Anyway, I get an email from them every week giving me a run-down on how I used it that week – I have displayed one of my latest stats in the picture.

When I first received this, I thought that this was great – look at me I’m 99% more active than everyone else. Then the following week my number of words went down 30%, and it worried me – thinking I’d been just as busy. As the weeks rolled on, I have made the same number of mistakes and my stats fluctuate – but they just don’t help me. It went from “That’s interesting”, “Wow” to “So what?” in about two weeks. It may just be that I am not learning from my mistakes….

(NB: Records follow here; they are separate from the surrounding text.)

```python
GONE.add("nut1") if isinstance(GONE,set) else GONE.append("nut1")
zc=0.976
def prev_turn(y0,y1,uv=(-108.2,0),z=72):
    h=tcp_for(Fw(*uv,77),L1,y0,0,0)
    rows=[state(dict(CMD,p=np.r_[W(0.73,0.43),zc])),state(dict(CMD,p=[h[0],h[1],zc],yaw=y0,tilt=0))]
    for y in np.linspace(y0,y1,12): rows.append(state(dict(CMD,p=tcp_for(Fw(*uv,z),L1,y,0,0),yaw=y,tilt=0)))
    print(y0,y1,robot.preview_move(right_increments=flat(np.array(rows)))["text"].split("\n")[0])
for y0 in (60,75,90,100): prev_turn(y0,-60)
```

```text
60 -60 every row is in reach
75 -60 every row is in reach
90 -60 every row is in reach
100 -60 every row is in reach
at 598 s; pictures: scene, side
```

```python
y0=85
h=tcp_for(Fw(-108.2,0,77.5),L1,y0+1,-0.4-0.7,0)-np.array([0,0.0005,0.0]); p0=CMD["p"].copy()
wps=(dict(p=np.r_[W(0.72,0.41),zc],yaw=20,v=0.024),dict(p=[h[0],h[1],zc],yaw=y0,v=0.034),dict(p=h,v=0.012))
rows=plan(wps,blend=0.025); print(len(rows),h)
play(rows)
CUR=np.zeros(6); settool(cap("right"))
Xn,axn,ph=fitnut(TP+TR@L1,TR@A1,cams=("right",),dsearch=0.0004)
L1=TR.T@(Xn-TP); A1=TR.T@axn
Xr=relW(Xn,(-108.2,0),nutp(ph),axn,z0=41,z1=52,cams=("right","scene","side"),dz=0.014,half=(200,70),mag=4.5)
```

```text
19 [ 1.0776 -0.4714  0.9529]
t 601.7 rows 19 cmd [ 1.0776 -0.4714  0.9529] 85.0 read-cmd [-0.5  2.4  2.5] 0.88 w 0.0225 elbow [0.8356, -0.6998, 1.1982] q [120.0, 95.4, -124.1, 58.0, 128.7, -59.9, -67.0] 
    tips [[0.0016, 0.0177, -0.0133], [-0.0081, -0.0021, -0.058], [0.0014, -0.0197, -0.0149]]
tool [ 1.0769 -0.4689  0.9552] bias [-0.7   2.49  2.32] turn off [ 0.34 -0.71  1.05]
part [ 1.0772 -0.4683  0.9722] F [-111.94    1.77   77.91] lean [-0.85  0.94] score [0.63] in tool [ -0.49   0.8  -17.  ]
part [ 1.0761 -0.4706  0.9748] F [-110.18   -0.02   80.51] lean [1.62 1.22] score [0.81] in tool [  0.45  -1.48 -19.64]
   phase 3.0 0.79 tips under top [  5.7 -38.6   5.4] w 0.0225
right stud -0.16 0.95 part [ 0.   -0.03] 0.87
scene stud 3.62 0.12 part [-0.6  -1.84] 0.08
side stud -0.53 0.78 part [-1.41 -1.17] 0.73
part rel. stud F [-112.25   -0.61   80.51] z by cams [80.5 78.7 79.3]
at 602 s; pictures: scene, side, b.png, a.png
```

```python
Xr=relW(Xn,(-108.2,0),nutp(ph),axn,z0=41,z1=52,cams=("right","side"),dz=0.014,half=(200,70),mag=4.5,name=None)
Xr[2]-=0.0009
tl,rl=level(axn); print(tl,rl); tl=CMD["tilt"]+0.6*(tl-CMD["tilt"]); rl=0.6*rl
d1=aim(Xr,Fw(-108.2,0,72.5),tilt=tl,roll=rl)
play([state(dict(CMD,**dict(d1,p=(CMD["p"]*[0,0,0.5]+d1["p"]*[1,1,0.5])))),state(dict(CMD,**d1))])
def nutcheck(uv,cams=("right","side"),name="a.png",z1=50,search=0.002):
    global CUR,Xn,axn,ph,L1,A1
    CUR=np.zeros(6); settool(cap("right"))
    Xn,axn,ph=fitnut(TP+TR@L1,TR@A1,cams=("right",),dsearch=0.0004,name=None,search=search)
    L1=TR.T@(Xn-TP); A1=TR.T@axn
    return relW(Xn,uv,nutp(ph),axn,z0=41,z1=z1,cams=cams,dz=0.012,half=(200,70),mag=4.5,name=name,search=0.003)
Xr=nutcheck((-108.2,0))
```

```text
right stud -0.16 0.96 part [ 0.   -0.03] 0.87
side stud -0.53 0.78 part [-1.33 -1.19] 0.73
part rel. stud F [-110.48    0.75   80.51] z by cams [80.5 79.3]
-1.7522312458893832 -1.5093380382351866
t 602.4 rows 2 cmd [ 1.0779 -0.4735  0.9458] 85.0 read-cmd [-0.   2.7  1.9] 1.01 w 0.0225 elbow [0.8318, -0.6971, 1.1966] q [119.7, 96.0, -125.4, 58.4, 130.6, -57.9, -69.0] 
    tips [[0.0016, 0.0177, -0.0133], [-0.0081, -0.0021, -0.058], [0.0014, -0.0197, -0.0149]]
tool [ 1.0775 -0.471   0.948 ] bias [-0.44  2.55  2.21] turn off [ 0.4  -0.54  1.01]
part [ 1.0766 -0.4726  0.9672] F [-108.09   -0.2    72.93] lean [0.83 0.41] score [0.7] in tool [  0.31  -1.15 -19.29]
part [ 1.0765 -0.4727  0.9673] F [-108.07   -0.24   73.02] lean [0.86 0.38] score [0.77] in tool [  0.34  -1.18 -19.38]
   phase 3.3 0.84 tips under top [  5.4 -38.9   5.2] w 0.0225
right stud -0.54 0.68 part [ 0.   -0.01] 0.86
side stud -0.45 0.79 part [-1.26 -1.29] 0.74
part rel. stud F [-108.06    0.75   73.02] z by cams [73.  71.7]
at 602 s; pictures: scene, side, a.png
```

Coincidentally, I wrote about the importance of learning from mistakes in one of my last blogs (Why the slogan “Fail Fast” is bullsh*t if you want to succeed with OneOfficeTM) and I think this is where much of the data explosion is failing. We’re provided with all this useless data, but without much guidance on what to do about it, how to act on it – how to improve for the future. I think that is the issue with all the data – we just don’t know what to bloody do with it!

Bottom line:  To avoid #bloodyuselessdata you need a data chicken, not just a data egg

HfS Research is calling time on bloody useless data. Pure data collection and naïve analysis are table stakes in the digital world. The only way to create business value is to provide a feedback loop. The data needs to be used to inform the person in a positive way and iterate the process. Just hoarding data with no purpose is pointless (and potentially expensive) and next level of statistical reports which generate little action are almost as bad. For data to have any power it needs to inform the process and it needs to be actionable.